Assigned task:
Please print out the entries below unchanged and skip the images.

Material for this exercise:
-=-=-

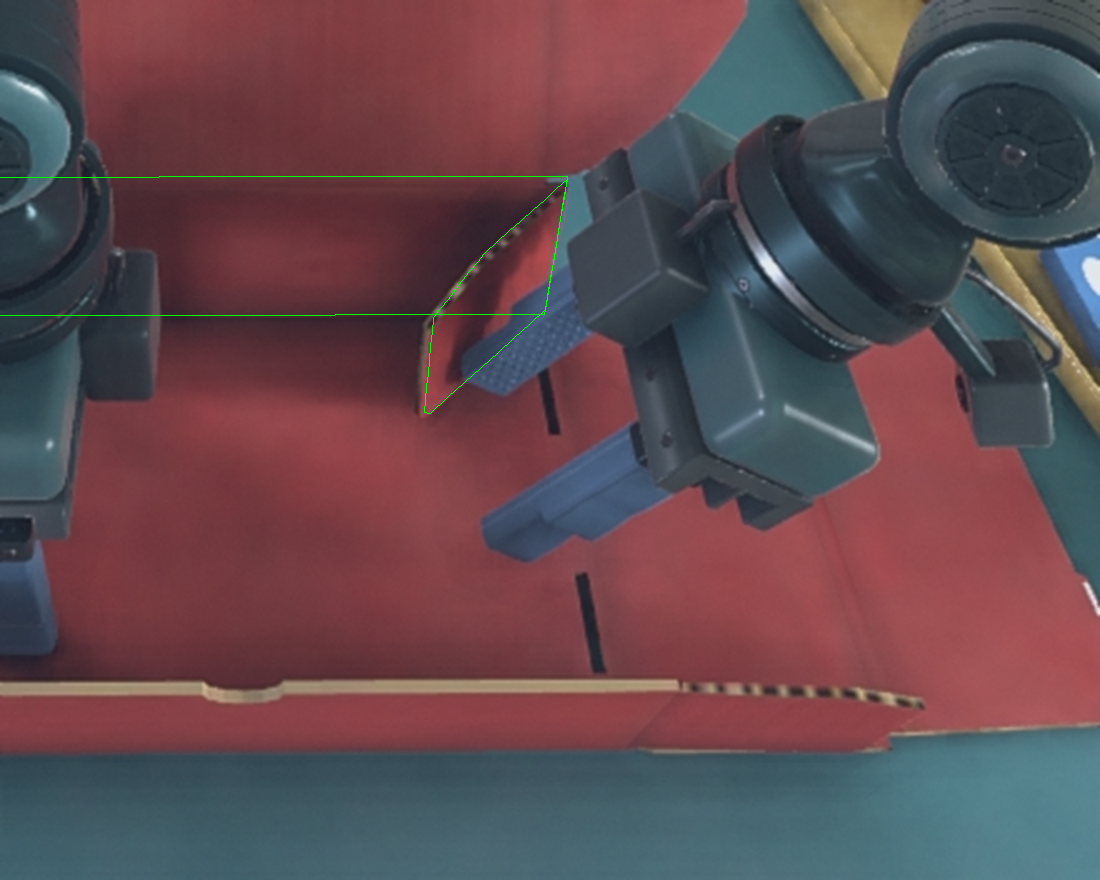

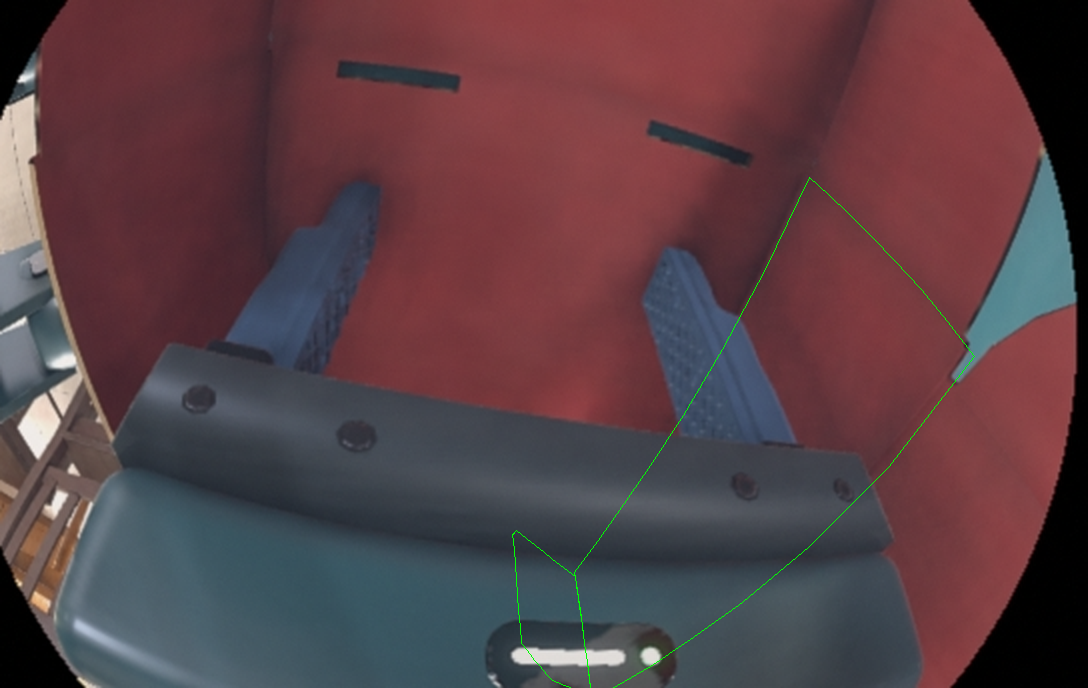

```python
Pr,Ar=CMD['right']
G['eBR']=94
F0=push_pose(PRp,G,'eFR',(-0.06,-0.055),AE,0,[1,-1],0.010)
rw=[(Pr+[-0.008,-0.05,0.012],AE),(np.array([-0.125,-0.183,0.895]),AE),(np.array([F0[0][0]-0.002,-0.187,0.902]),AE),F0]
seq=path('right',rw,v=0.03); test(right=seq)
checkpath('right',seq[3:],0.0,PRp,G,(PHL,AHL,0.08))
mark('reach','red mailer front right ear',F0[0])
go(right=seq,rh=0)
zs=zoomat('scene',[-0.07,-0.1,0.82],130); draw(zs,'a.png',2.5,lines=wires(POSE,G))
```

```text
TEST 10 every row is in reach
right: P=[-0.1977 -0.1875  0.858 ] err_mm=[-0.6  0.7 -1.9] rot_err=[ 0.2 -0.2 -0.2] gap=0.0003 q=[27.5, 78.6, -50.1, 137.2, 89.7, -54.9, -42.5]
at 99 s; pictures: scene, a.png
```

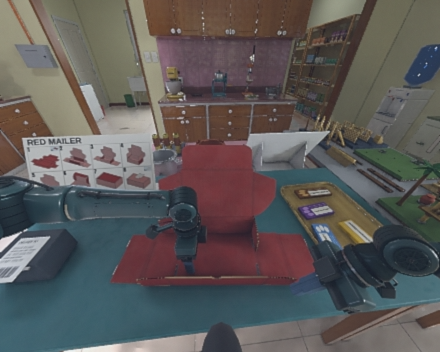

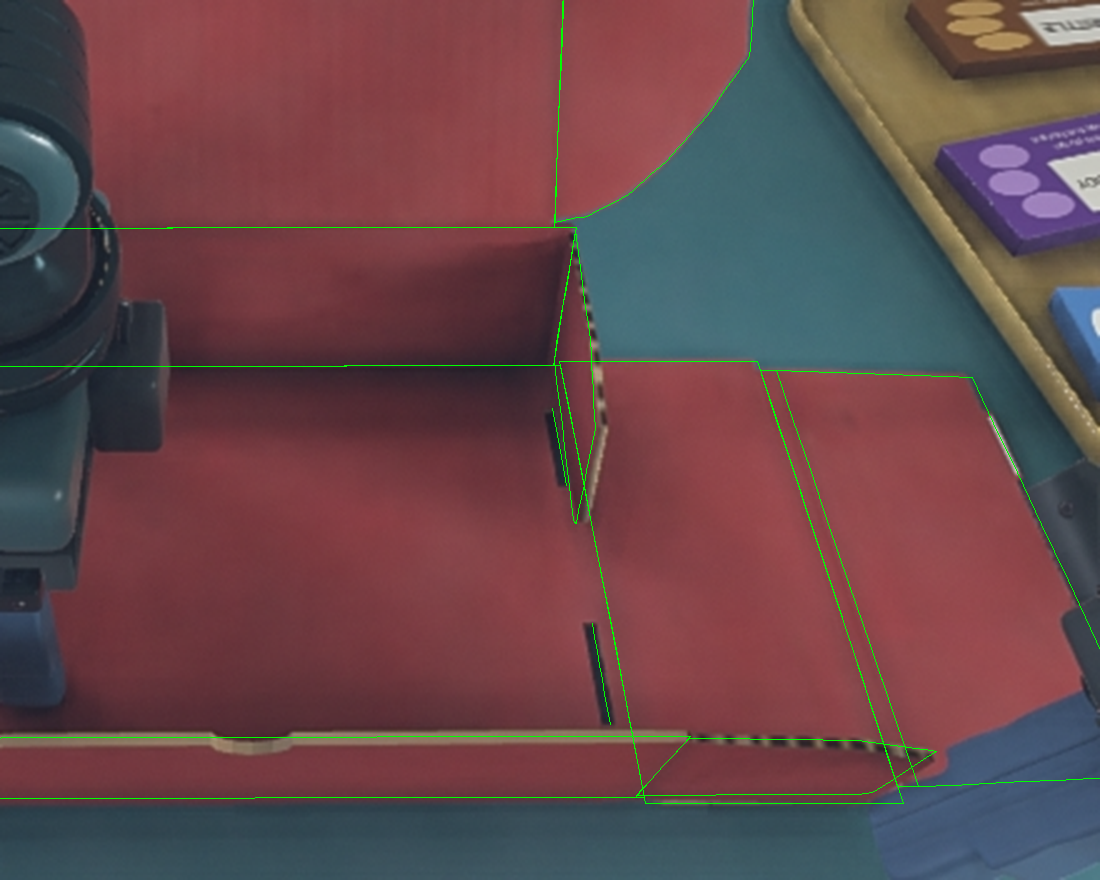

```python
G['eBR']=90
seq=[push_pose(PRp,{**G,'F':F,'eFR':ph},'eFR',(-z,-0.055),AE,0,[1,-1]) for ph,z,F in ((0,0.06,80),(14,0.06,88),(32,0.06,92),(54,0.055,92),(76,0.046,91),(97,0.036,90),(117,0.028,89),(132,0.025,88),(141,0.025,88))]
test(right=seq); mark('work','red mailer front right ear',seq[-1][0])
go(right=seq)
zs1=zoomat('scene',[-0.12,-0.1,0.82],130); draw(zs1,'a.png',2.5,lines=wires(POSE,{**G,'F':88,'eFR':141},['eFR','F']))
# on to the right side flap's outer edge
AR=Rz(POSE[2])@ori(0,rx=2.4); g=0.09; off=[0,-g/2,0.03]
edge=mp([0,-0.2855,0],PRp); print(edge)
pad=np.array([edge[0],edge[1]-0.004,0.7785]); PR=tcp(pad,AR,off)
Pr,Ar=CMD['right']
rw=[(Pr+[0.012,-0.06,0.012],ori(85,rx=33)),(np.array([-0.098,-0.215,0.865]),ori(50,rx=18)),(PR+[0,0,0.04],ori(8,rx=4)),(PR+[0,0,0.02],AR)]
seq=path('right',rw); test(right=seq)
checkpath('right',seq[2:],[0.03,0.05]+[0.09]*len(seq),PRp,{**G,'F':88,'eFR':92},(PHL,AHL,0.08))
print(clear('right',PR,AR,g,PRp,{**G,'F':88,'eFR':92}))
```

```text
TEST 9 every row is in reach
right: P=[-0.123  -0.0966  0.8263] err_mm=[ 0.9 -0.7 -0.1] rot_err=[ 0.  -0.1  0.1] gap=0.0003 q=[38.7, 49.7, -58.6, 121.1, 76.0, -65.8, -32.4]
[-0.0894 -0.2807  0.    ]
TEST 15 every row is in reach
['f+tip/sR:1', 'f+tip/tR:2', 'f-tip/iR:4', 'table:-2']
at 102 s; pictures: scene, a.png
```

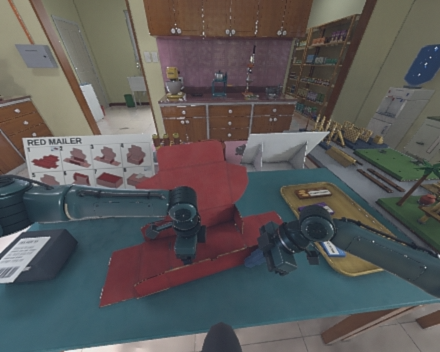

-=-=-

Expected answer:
```python
Pr,Ar=CMD['right']
G['eBR']=94
F0=push_pose(PRp,G,'eFR',(-0.06,-0.055),AE,0,[1,-1],0.010)
rw=[(Pr+[-0.008,-0.05,0.012],AE),(np.array([-0.125,-0.183,0.895]),AE),(np.array([F0[0][0]-0.002,-0.187,0.902]),AE),F0]
seq=path('right',rw,v=0.03); test(right=seq)
checkpath('right',seq[3:],0.0,PRp,G,(PHL,AHL,0.08))
mark('reach','red mailer front right ear',F0[0])
go(right=seq,rh=0)
zs=zoomat('scene',[-0.07,-0.1,0.82],130); draw(zs,'a.png',2.5,lines=wires(POSE,G))
```

```text
TEST 10 every row is in reach
right: P=[-0.1977 -0.1875  0.858 ] err_mm=[-0.6  0.7 -1.9] rot_err=[ 0.2 -0.2 -0.2] gap=0.0003 q=[27.5, 78.6, -50.1, 137.2, 89.7, -54.9, -42.5]
at 99 s; pictures: scene, a.png
```



```python
G['eBR']=90
seq=[push_pose(PRp,{**G,'F':F,'eFR':ph},'eFR',(-z,-0.055),AE,0,[1,-1]) for ph,z,F in ((0,0.06,80),(14,0.06,88),(32,0.06,92),(54,0.055,92),(76,0.046,91),(97,0.036,90),(117,0.028,89),(132,0.025,88),(141,0.025,88))]
test(right=seq); mark('work','red mailer front right ear',seq[-1][0])
go(right=seq)
zs1=zoomat('scene',[-0.12,-0.1,0.82],130); draw(zs1,'a.png',2.5,lines=wires(POSE,{**G,'F':88,'eFR':141},['eFR','F']))
# on to the right side flap's outer edge
AR=Rz(POSE[2])@ori(0,rx=2.4); g=0.09; off=[0,-g/2,0.03]
edge=mp([0,-0.2855,0],PRp); print(edge)
pad=np.array([edge[0],edge[1]-0.004,0.7785]); PR=tcp(pad,AR,off)
Pr,Ar=CMD['right']
rw=[(Pr+[0.012,-0.06,0.012],ori(85,rx=33)),(np.array([-0.098,-0.215,0.865]),ori(50,rx=18)),(PR+[0,0,0.04],ori(8,rx=4)),(PR+[0,0,0.02],AR)]
seq=path('right',rw); test(right=seq)
checkpath('right',seq[2:],[0.03,0.05]+[0.09]*len(seq),PRp,{**G,'F':88,'eFR':92},(PHL,AHL,0.08))
print(clear('right',PR,AR,g,PRp,{**G,'F':88,'eFR':92}))
```

```text
TEST 9 every row is in reach
right: P=[-0.123  -0.0966  0.8263] err_mm=[ 0.9 -0.7 -0.1] rot_err=[ 0.  -0.1  0.1] gap=0.0003 q=[38.7, 49.7, -58.6, 121.1, 76.0, -65.8, -32.4]
[-0.0894 -0.2807  0.    ]
TEST 15 every row is in reach
['f+tip/sR:1', 'f+tip/tR:2', 'f-tip/iR:4', 'table:-2']
at 102 s; pictures: scene, a.png
```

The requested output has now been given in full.